What is the morphology of Dracunculus medinensis?
Dracunculus medinensis is one of the larger nematodes. The female is usually 60 cm in length, and has been reported up to 3 m. The males, which are much smaller, are usually 1.2 to 2.9 cm long. Both male and female worms have a small, triangular mouth surrounded by a quadrangular, sclerotized plate, but no lips.
What type of parasite is Dracunculus medinensis?
Dracunculus medinensis, or Guinea worm, is a nematode that causes dracunculiasis, also known as guinea worm disease….Dracunculus medinensis.
What is the life cycle of Dracunculus medinensis?
After mating, the male worms die, and the females move through tissues under the skin usually to the lower legs or feet. About a year after people are infected, the pregnant female worm comes to the surface of the skin, creating a blister. The blister causes severe, burning discomfort and eventually breaks open. 4.
What is the Dracunculus medinensis and what does it do?
The roundworm, Dracunculus medinensis, causes dracunculiasis or Guinea worm disease. Humans become infected by drinking unfiltered water containing small crustaceans that are infected with larvae of Dracunculus medinensis. The worm emerges from the skin in the middle of an ulcer as a white-looking filament.
How is Dracunculus diagnosed?
Diagnosis. Guinea worm disease is diagnosed through a simple physical exam. Health care providers look for the telltale white, stringy worm poking through the blister once the affected area has been immersed in water.
Where is Dracunculus medinensis found in the body?
|Parasite||Means of Human Infection||Location of Adults in Humans|
|Dracunculus medinensis (Guinea Worm)||Ingestion of larvae in infected copepods (Cyclops and others)||Deep connective tissues, subcutaneous tissue, dermis|
What disease is caused by Dracunculus medinensis?

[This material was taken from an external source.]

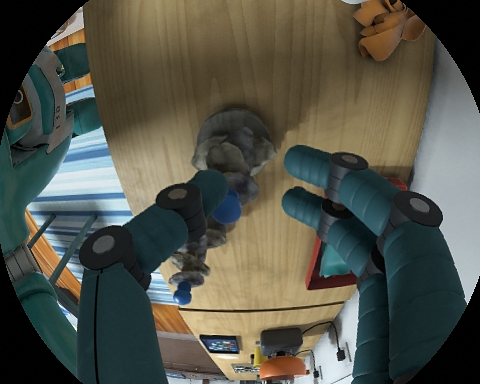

Dracunculiasis (guinea worm disease) is caused by the nematode (roundworm) Dracunculus medinensis.
What is the life cycle of Onchocerca volvulus?
The average adult worm lifespan is 15 years, and mature females can produce between 500 and 1,500 microfilariae per day. The normal microfilarial lifespan is 1.0 to 1.5 years; however, their presence in the bloodstream causes little to no immune response until death or degradation of the microfilariae or adult worms.
What is the incubation period of dracunculiasis?
As the incubation period of the worm takes 10–14 months, a single missed case will delay eradication by a year or more.
Who is most at risk for infection by GWD?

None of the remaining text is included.